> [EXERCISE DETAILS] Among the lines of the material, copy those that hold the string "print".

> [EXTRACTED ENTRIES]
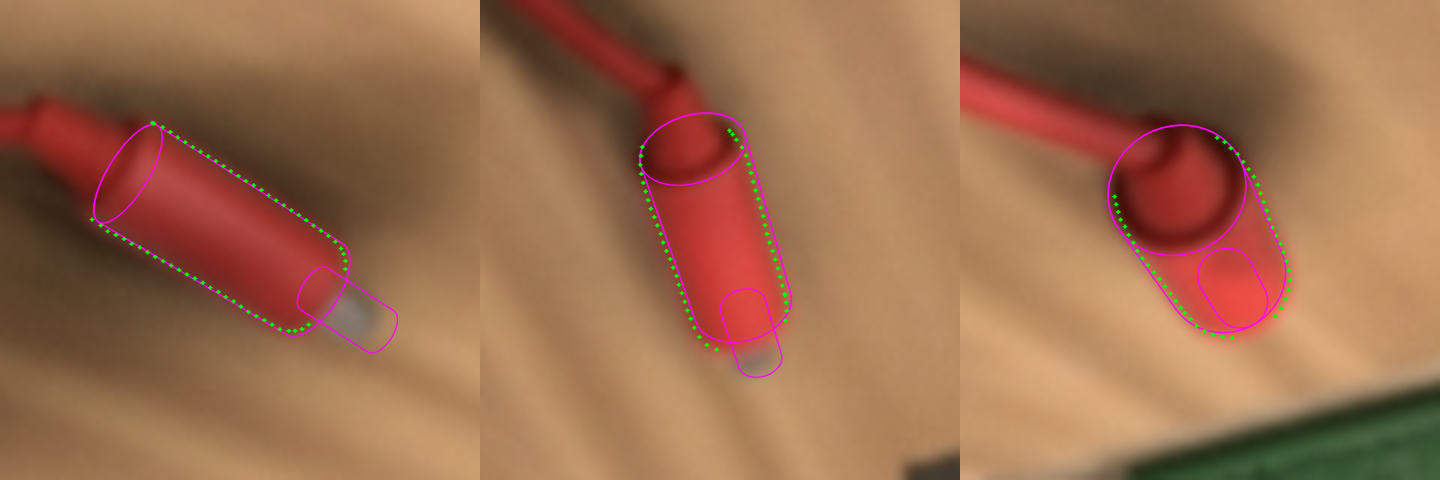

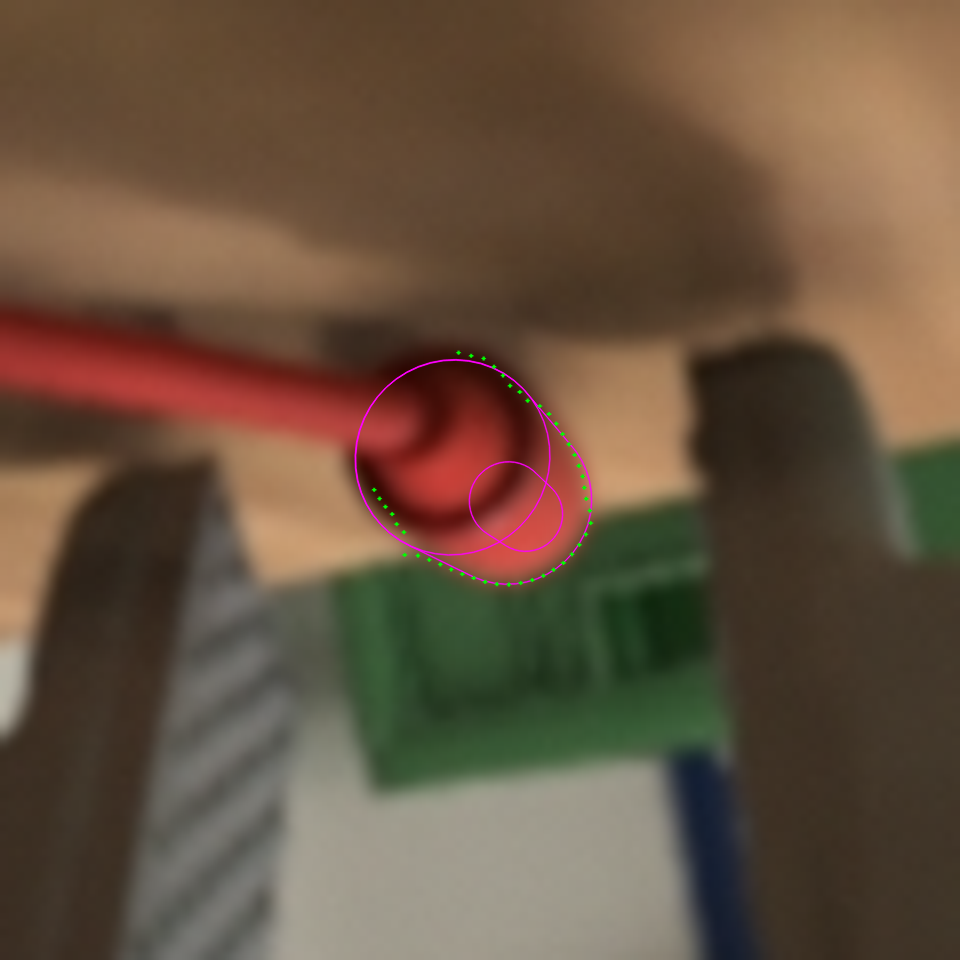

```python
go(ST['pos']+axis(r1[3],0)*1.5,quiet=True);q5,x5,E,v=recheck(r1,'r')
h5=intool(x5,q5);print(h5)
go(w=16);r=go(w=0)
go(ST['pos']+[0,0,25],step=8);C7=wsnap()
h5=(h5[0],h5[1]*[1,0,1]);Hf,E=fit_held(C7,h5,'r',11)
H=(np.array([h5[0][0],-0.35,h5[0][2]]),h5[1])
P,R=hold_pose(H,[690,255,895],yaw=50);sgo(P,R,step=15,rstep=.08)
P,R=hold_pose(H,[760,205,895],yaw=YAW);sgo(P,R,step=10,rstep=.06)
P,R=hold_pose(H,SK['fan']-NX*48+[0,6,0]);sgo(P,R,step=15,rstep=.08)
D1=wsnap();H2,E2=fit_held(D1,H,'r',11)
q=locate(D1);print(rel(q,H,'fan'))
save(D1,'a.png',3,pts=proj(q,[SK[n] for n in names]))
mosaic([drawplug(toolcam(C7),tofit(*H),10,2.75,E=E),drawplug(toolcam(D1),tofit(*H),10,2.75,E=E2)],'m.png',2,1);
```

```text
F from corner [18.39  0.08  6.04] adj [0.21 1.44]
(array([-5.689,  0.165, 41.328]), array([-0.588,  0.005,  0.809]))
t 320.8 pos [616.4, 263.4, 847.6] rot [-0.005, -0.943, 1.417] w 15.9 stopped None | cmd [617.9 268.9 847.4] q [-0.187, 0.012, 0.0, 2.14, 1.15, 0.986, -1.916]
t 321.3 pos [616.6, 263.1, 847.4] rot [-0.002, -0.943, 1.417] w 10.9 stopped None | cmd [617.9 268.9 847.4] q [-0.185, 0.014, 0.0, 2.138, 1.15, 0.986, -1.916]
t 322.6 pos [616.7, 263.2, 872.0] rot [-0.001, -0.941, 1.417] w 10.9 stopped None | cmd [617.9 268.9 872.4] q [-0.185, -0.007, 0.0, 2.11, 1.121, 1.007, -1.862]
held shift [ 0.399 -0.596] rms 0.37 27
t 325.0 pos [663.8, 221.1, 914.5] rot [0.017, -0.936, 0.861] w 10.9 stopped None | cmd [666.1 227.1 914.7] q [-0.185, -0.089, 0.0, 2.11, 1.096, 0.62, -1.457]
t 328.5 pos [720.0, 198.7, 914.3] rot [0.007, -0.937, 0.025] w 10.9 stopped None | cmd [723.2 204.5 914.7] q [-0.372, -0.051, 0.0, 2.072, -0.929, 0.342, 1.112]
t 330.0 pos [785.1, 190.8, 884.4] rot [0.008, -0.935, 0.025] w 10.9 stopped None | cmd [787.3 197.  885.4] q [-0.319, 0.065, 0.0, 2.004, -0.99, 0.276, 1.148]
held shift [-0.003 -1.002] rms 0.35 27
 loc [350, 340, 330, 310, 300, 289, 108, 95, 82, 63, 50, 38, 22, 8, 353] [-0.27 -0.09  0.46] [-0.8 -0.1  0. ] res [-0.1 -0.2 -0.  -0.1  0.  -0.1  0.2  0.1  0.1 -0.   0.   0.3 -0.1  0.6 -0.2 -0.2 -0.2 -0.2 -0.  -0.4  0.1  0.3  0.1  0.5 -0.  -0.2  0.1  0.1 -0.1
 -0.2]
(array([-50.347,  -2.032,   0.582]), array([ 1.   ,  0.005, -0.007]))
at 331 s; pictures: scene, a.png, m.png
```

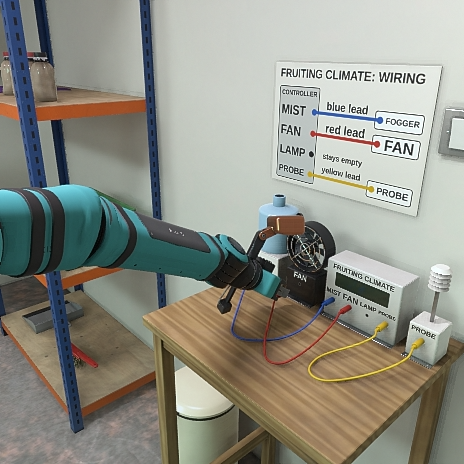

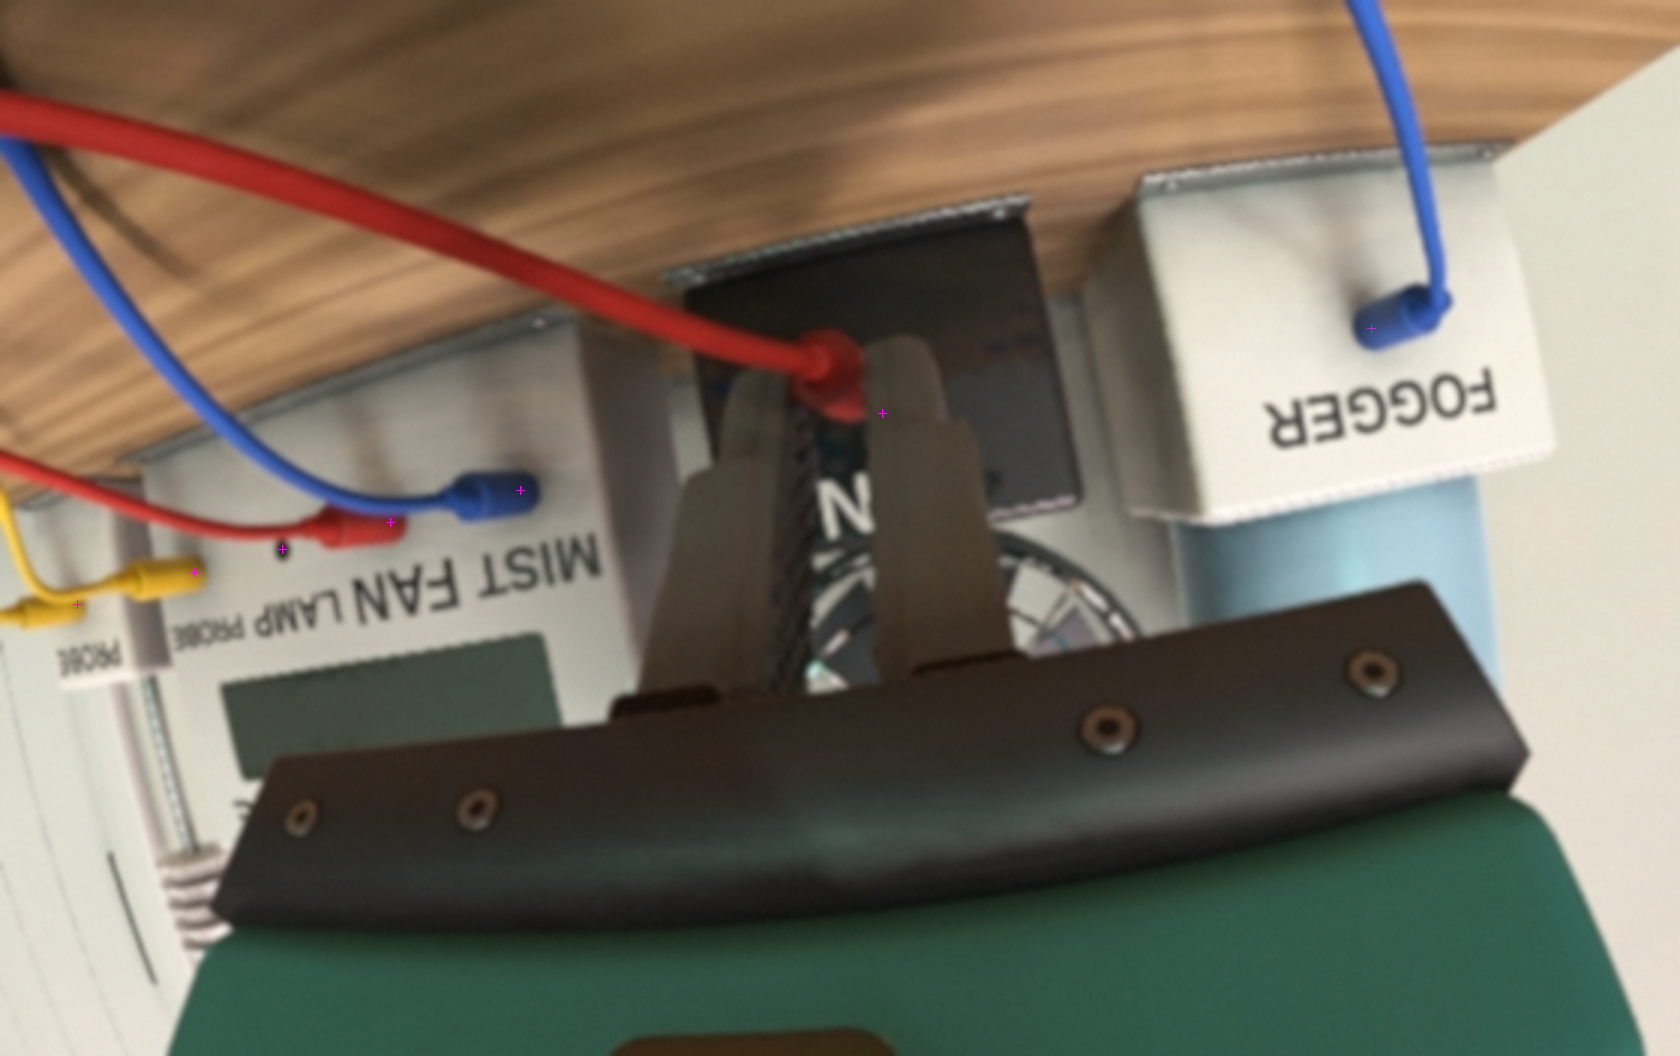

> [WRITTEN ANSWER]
h5=intool(x5,q5);print(h5)
q=locate(D1);print(rel(q,H,'fan'))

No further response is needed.